Ни в коем случае, Клавдия Юрьевна! Балагуров не велел говорить Веткину. К тому же он болен, вот даже на завтрак не пошел.

— Курил нынче?

— Нет, терпит.

— Ясно. Проведать бы, да от меня табаком пахнет. Ты завтрак ему не забудь захватить да скажи, пусть пьет больше воды — говорят, помогает. И яблоки пусть ест. Я, правда, все испробовала, да зря.

Сеня отнес Веткину завтрак, но тот даже не притронулся к тарелке, выпил только чай и опять лег, но уже лицом кверху. Во время врачебного обхода он был раздражителен и тосклив, молодой врач пожурил его за недостаток терпения, и Веткин виновато признал свою слабость, а когда тот ушел, стал ругать медицину и врачей, которые горазды запрещать все подряд, а чем заменить запрещенное, даже не думают.

— А зачем заменять ненужное организму тела? — удивился Сеня. — Если у вас взошел чирей или другой зловредный нарыв и врач его свел, то разве вместо него он должен посадить вам другую зловредность?

— Иди ты знаешь куда!

— Знаю. — Сеня захватил свою амбарную книгу, чтобыВеткин не дознался о сущности изобретения, и пошел в сквер. Куда еще тут пойдешь.

Знакомая беседка ждала его. Сеня сел за стол, развернул книгу и стал влюбленно разглядывать чертежи МГПМ. Нет, что ни думай, а эта магистраль — самое великое из всего, что он до сих пор изобретал. Тут и сам Веткин вряд ли сможет высказать разрушительные замечания критики, а Илиади обрадуется до такой степени восторга, что поместит в отдельную палату, куда Веткин будет наносить визиты, предварительно постучав в дверь. А звать станет не Сеней, а Семеном Петровичем Буреломовым. Когда же магистраль одобрят в верхах и начнется строительство, этим делом займутся товарищи Балагуров и Межов, появятся разные решения и постановления, наедут специалисты, но последнее слово всегда будет оставаться за ним, С. П. Буреломовым — он автор, творец МГПМ, наладчик счастливой жизни Хмелевского района и его окрестностей.

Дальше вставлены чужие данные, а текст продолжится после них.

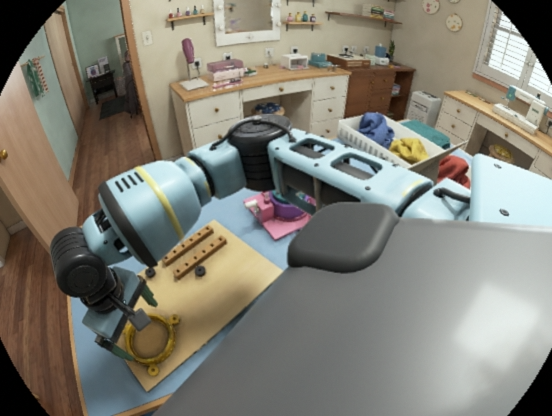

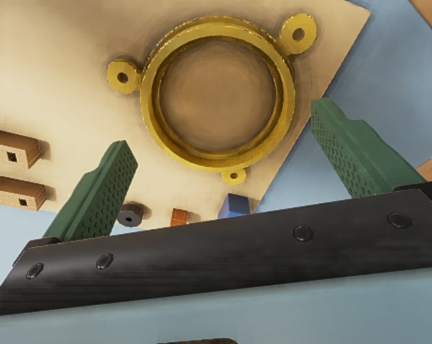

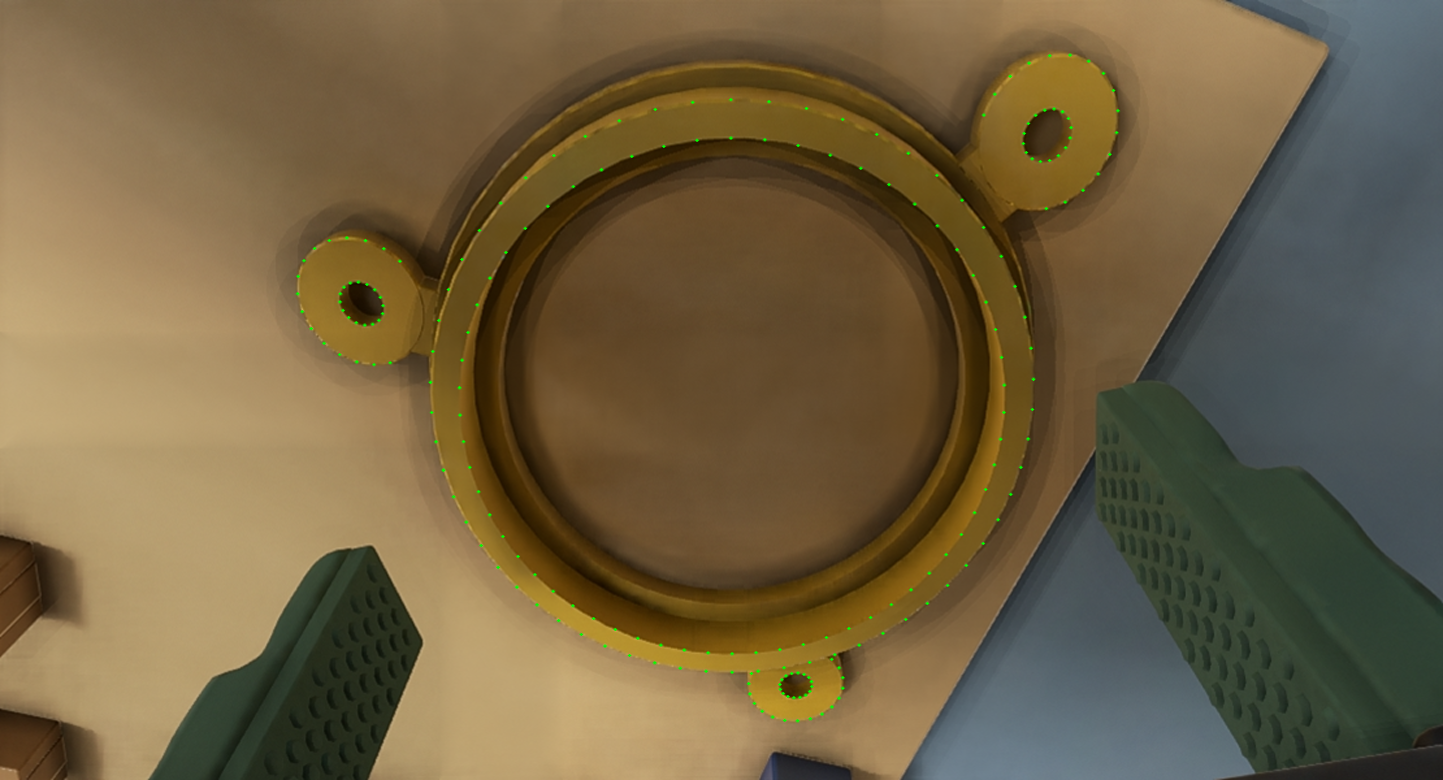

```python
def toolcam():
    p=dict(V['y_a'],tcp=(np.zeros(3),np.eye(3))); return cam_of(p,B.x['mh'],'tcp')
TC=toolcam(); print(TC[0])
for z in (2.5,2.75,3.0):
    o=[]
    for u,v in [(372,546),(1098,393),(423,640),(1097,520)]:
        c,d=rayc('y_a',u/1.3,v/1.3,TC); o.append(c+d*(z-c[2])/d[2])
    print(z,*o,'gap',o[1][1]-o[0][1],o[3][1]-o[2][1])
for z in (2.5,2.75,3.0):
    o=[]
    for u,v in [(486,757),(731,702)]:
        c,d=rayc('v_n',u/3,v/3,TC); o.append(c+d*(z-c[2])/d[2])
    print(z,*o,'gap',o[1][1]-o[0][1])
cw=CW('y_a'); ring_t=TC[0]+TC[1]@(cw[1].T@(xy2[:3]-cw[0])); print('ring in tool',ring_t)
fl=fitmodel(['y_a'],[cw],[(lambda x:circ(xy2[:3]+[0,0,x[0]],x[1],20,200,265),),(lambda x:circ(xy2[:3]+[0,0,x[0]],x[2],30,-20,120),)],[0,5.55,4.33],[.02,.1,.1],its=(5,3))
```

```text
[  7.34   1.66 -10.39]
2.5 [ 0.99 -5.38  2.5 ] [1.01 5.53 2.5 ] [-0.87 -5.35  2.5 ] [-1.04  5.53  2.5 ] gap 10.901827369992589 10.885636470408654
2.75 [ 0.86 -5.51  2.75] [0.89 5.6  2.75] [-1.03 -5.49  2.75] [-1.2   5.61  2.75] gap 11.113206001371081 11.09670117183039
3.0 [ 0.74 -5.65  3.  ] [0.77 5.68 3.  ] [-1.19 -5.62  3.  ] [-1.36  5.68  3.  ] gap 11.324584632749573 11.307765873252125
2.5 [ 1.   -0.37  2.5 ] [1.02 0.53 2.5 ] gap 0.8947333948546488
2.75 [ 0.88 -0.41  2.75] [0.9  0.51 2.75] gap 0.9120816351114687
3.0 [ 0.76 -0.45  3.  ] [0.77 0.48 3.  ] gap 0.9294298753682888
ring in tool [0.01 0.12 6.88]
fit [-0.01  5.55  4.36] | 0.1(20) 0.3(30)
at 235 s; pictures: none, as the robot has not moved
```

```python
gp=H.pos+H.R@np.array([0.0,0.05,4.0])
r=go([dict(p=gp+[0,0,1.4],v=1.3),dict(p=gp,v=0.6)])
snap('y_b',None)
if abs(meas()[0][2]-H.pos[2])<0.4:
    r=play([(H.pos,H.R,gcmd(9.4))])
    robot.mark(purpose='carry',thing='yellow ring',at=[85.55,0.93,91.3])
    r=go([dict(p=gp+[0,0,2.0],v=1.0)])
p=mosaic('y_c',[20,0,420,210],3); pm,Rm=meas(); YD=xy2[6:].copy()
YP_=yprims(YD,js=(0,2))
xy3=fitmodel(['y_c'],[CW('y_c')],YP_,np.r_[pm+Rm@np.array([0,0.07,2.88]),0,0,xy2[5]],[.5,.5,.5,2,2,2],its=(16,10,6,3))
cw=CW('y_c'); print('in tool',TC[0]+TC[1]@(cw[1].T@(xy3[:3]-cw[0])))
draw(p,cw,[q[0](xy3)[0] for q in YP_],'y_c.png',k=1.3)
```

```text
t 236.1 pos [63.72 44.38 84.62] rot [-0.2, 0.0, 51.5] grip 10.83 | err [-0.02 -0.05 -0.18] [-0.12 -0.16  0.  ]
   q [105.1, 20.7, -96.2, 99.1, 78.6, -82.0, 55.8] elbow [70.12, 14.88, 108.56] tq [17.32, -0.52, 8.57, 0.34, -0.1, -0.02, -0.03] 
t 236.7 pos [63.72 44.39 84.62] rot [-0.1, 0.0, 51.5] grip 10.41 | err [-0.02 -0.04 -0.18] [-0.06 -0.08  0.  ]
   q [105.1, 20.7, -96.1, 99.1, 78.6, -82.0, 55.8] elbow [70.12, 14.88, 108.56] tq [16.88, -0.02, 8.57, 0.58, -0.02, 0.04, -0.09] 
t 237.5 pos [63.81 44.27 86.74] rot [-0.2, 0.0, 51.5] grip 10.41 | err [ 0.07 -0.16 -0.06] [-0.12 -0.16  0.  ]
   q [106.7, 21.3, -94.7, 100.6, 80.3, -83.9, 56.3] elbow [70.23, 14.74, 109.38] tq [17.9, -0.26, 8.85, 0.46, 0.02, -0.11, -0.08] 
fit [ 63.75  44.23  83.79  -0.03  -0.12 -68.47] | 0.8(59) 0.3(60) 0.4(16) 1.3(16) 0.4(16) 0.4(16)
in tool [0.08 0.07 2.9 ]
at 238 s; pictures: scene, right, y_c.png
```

А может, и всего мира людей. Газетчики Мухин и Комаровский попросят у него интервью деловой беседы, и он даст, но только после рабочего дня, ввиду занятости техническим творчеством.

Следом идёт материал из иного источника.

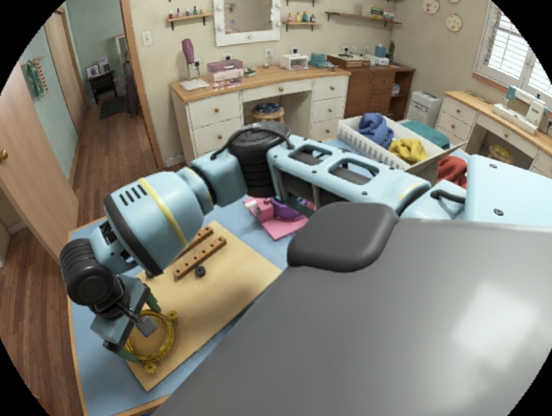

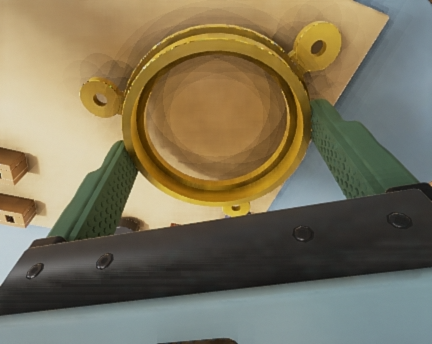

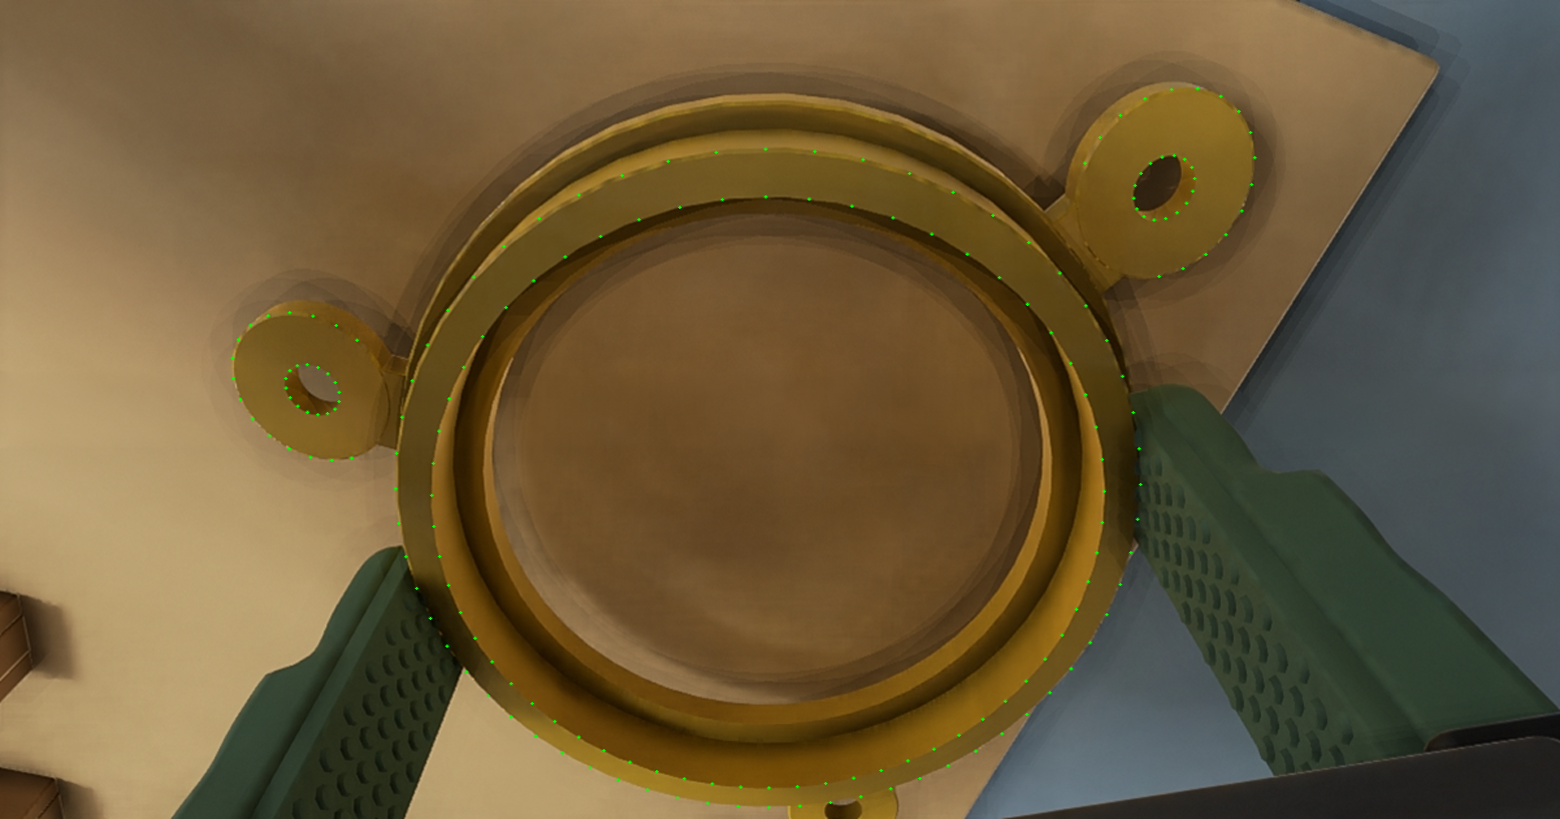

Но больше всех обрадуются в райисполкоме, в разных его управлениях и отделах: сельскохозяйственном, промышленном, торговом, народного образования, культуры… Всем же надо ездить, возить людей и грузы.

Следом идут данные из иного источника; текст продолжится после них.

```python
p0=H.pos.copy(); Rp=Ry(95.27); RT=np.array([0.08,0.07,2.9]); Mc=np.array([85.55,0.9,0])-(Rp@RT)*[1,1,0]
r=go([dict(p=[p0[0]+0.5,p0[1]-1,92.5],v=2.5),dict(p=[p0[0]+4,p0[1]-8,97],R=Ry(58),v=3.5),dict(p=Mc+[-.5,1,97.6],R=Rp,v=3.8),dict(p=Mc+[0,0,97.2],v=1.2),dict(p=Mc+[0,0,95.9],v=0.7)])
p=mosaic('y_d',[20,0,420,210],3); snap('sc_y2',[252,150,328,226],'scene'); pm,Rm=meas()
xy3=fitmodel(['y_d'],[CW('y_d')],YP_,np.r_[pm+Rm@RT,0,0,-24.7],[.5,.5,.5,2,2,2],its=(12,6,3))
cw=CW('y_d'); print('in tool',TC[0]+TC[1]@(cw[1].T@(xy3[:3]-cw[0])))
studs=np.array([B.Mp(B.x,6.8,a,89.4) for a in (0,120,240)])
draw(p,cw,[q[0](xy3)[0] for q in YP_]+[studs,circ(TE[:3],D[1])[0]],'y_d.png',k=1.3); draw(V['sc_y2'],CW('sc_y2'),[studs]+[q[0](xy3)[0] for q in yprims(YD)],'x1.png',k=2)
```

— Дорогой товарищ Буреломов! — скажет исполкомовский инструктор по культуре Митя Соловей. — Ты обеспечил нам самую тесную связь с конторой кинопроката и сельскими клубами, мы добились выполнения плана по выручке и по зрителю, выносим тебе великую благодарность с занесением в трудовую книжку!

И все присутствующие граждане захлопают бурными аплодисментами, а влюбленная в Митю Соловья разбойная Клавка Маёшкина прослезится от его слов, как растроганная девочка.